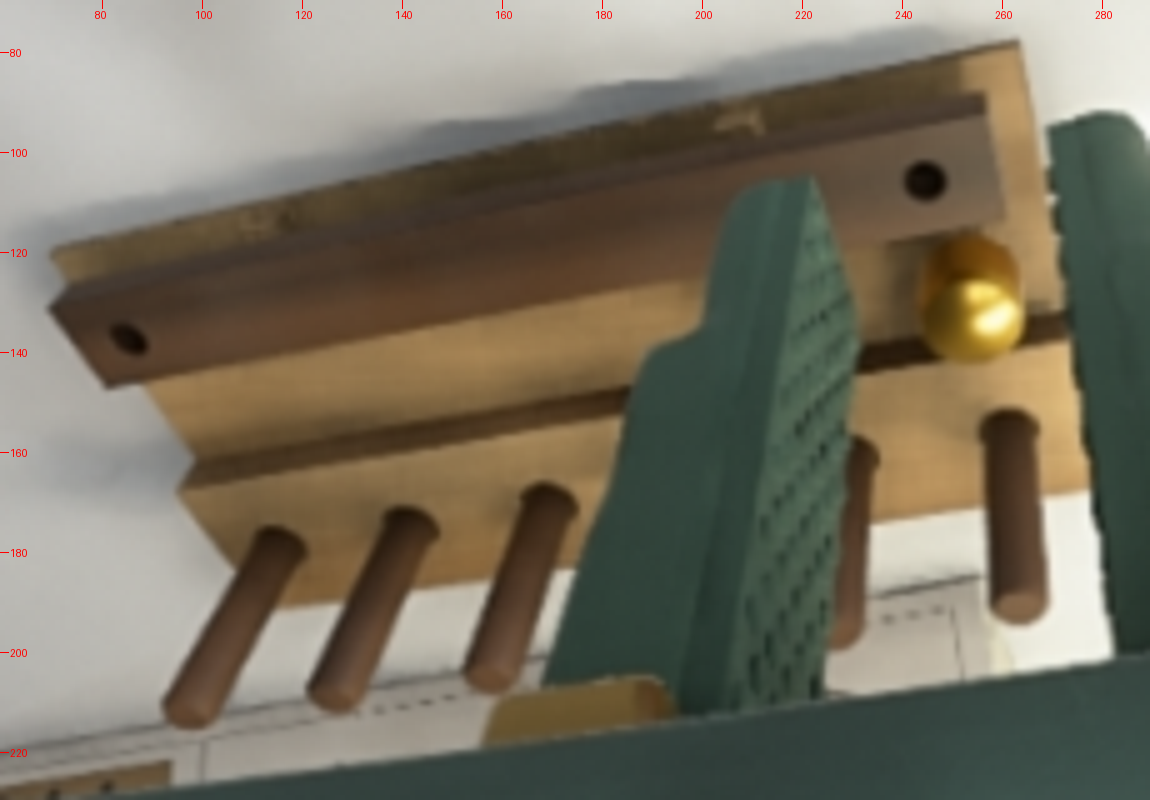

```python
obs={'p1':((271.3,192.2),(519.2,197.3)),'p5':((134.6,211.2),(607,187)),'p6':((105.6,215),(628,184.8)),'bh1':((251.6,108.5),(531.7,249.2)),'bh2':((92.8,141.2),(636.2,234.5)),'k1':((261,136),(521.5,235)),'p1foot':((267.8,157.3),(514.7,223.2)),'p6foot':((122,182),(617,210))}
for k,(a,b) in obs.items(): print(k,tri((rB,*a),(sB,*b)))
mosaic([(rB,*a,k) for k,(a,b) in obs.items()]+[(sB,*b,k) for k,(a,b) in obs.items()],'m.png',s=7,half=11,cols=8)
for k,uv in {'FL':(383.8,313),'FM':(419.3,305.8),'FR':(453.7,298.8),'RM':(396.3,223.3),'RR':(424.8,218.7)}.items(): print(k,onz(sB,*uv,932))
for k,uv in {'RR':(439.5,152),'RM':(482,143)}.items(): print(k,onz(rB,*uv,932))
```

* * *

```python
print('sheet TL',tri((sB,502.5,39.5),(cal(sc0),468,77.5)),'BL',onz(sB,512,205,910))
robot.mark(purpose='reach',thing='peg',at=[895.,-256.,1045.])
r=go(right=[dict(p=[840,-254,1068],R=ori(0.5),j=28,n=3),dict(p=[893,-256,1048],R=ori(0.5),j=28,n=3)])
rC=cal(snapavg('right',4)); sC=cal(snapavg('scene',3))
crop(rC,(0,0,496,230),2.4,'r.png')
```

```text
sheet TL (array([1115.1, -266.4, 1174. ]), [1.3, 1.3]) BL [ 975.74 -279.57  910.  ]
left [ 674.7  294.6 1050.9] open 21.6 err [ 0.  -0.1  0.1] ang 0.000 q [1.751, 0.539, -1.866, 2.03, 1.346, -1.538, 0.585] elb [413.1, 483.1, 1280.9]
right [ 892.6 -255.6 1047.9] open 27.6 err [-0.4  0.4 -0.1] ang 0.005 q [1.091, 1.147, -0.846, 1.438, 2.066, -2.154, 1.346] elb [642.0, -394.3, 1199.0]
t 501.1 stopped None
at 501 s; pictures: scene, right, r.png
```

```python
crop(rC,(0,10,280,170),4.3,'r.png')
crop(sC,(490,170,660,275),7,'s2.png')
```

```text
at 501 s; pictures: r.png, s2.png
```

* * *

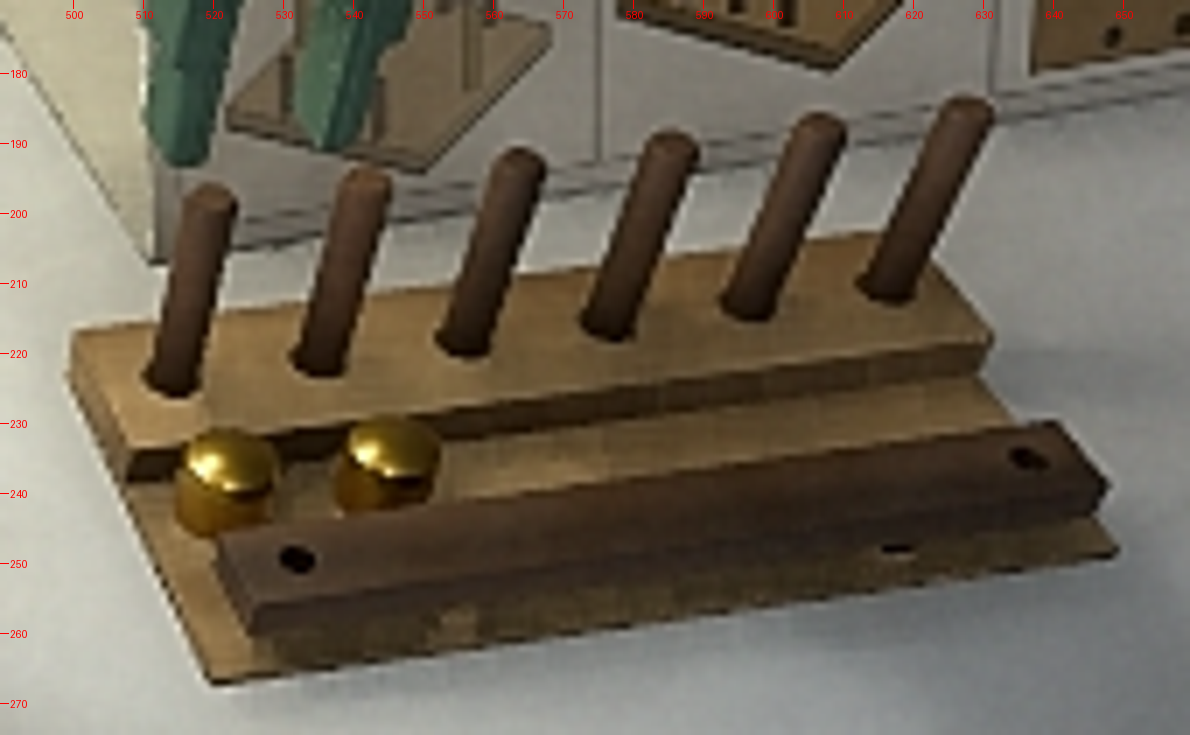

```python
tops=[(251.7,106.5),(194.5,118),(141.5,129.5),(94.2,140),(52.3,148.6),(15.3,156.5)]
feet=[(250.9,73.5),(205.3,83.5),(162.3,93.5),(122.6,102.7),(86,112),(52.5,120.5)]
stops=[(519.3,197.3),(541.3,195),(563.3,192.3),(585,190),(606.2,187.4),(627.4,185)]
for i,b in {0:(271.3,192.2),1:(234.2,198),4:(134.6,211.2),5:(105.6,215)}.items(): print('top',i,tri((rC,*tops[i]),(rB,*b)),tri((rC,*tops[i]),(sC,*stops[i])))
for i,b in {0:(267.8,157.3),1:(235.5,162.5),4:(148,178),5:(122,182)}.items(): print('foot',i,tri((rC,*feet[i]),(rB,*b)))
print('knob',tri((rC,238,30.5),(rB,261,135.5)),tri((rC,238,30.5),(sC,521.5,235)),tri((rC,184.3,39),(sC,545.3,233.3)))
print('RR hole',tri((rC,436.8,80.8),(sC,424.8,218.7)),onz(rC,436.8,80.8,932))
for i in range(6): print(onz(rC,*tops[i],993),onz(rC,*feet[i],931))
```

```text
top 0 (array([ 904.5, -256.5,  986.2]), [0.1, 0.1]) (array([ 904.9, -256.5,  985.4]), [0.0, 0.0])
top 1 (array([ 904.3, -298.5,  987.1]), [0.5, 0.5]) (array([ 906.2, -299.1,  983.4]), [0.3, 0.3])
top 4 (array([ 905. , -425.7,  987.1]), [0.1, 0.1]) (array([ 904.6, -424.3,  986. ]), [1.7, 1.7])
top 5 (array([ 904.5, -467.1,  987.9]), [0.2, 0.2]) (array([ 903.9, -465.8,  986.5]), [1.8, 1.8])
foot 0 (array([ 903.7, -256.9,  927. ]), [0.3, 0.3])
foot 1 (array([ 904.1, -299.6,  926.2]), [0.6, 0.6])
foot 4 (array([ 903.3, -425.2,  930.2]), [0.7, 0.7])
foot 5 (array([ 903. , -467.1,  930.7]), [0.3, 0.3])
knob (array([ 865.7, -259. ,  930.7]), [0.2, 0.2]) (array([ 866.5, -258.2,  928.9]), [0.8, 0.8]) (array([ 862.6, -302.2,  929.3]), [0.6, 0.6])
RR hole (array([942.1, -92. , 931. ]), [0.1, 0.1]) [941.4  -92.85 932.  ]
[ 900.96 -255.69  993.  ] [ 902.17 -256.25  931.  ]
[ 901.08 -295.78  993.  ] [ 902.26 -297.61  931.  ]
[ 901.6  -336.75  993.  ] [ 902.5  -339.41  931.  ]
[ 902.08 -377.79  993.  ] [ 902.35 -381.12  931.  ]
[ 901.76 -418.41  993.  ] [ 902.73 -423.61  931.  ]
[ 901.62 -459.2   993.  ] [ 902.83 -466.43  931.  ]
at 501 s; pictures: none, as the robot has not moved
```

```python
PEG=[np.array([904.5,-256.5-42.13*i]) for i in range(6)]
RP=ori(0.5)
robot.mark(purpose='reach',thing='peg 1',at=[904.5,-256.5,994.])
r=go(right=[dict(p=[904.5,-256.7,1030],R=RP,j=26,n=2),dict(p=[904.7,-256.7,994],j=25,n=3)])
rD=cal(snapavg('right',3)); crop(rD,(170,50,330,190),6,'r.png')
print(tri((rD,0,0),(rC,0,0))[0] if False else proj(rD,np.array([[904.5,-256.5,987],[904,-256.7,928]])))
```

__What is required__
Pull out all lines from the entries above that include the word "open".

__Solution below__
left [ 674.7  294.6 1050.9] open 21.6 err [ 0.  -0.1  0.1] ang 0.000 q [1.751, 0.539, -1.866, 2.03, 1.346, -1.538, 0.585] elb [413.1, 483.1, 1280.9]
right [ 892.6 -255.6 1047.9] open 27.6 err [-0.4  0.4 -0.1] ang 0.005 q [1.091, 1.147, -0.846, 1.438, 2.066, -2.154, 1.346] elb [642.0, -394.3, 1199.0]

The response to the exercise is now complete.